Wie kaum ein Zweiter hatte Herzog Kinski gefordert und ihm anspruchsvolle Hauptrollen zugeteilt, die wenig mit Kinskis Engagements in europäischen, häufig italienischen Genrefilmen gemein hatten. Herzogs historische Dramen forderten alles von Kinski und dieser war gern bereit, genau dies zu geben – steigerte sich jedoch gleichzeitig, vielleicht gerade deshalb, immer wieder in wahnwitzige Wut- und Gewaltausbrüche und cholerische Anfälle, die die ohnehin schwierigen Produktionsbedingungen weiter verschärften und die Projekte bisweilen ernsthaft gefährdeten. Offensichtlich war es die Professionalität aller Beteiligten, die persönliche Befindlichkeiten den großen Zielen, der Fertigstellung der Filme, unterordneten und unnachgiebig an den Erfolg glaubten, die vorzeitigen Abbrüche der Dreharbeiten verhinderten.

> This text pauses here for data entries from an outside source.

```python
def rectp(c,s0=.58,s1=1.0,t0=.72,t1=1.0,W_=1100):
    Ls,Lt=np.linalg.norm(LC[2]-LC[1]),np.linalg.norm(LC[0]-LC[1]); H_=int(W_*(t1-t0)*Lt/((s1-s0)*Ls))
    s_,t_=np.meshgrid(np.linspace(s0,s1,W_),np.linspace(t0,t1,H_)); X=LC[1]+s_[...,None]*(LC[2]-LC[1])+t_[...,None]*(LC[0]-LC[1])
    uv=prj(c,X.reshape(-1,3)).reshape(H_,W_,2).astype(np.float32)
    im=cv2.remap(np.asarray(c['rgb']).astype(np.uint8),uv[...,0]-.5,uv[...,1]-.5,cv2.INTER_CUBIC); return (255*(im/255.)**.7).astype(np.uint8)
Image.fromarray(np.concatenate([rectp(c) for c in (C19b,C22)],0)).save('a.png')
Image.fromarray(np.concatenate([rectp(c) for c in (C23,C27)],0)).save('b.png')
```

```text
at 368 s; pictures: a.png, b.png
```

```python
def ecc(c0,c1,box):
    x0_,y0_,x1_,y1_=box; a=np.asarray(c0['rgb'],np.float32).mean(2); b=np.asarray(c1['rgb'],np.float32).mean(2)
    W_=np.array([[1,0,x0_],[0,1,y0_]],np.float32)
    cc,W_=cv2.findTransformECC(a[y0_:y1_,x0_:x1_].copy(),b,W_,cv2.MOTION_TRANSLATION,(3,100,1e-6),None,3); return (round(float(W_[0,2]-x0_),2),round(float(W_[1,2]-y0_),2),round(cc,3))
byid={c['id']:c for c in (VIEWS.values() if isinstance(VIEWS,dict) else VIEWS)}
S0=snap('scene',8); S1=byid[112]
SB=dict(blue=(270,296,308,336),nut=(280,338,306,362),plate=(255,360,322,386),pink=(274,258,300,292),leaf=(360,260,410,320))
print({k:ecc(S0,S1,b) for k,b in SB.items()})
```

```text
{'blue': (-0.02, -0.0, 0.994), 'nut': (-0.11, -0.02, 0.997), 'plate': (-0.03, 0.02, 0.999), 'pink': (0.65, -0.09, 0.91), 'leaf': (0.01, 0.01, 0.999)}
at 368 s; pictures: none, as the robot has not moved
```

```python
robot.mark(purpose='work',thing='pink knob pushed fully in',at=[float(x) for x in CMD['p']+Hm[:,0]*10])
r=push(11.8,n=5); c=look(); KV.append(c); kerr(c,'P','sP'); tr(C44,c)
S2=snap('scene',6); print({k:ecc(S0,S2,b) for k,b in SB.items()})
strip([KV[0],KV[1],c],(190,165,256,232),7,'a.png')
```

Nun war Kinski ja auch schon vor Herzogs Film als Enfant terrible bekannt und berüchtigt, Gerüchte von (Beinahe-)Mord und (Beinahe-)Totschlag während der Dreharbeiten machten die Runde und ließen den Boulevardblätterwald rauschen. Kinskis Autobiographien lassen kein gutes Haar an Herzog und beschimpfen ihn aufs Übelste. Herzog greift diese Themen mit einigen Jahren Abstand auf und erzählt auf spannende Weise seine Sicht der Dinge, holt sich bisweilen „Schützenhilfe“ von Zeitzeugen, die ihn bestätigen, lässt aber auch die Schauspielerinnen und Drehpartnerinnen Kinskis Eva Mattes und Claudia Cardinale zu Wort kommen, die ausschließlich Positives über Kinski zu berichten wissen. Wähnt man sich zunächst noch in einer moralisch fragwürdigen, späten Abrechnung eines in seiner Würde gekränkten Kinski-Opfers mit einem sich nicht mehr wehren könnenden Verstorbenen, entsteht so mit der Zeit ein differenziertes Bild, das sich bei aller Emotionalität immer wieder um Sachlichkeit und vor allem Fairness bemüht.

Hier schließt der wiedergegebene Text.